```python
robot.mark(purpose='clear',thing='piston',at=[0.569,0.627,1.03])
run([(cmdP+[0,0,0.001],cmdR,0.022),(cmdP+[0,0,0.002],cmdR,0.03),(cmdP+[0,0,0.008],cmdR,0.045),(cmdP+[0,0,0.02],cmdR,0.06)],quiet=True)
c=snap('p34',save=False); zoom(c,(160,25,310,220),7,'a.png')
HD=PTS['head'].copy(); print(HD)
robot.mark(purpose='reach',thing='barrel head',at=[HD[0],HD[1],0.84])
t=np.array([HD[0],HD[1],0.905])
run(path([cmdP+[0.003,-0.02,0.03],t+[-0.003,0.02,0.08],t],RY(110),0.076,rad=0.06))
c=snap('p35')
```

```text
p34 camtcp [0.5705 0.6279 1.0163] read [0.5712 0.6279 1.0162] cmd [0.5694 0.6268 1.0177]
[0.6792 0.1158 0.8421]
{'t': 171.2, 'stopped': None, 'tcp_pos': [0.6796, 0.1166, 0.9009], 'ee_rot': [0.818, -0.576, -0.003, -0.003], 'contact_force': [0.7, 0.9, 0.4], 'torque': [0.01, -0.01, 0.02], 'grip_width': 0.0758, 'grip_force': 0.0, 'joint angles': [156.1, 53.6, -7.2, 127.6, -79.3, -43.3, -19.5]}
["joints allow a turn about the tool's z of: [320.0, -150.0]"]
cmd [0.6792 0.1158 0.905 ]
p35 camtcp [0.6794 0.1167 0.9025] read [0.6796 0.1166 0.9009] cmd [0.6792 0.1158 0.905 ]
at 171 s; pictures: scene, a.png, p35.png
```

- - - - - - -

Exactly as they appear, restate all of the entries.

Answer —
```python
robot.mark(purpose='clear',thing='piston',at=[0.569,0.627,1.03])
run([(cmdP+[0,0,0.001],cmdR,0.022),(cmdP+[0,0,0.002],cmdR,0.03),(cmdP+[0,0,0.008],cmdR,0.045),(cmdP+[0,0,0.02],cmdR,0.06)],quiet=True)
c=snap('p34',save=False); zoom(c,(160,25,310,220),7,'a.png')
HD=PTS['head'].copy(); print(HD)
robot.mark(purpose='reach',thing='barrel head',at=[HD[0],HD[1],0.84])
t=np.array([HD[0],HD[1],0.905])
run(path([cmdP+[0.003,-0.02,0.03],t+[-0.003,0.02,0.08],t],RY(110),0.076,rad=0.06))
c=snap('p35')
```

```text
p34 camtcp [0.5705 0.6279 1.0163] read [0.5712 0.6279 1.0162] cmd [0.5694 0.6268 1.0177]
[0.6792 0.1158 0.8421]
{'t': 171.2, 'stopped': None, 'tcp_pos': [0.6796, 0.1166, 0.9009], 'ee_rot': [0.818, -0.576, -0.003, -0.003], 'contact_force': [0.7, 0.9, 0.4], 'torque': [0.01, -0.01, 0.02], 'grip_width': 0.0758, 'grip_force': 0.0, 'joint angles': [156.1, 53.6, -7.2, 127.6, -79.3, -43.3, -19.5]}
["joints allow a turn about the tool's z of: [320.0, -150.0]"]
cmd [0.6792 0.1158 0.905 ]
p35 camtcp [0.6794 0.1167 0.9025] read [0.6796 0.1166 0.9009] cmd [0.6792 0.1158 0.905 ]
at 171 s; pictures: scene, a.png, p35.png
```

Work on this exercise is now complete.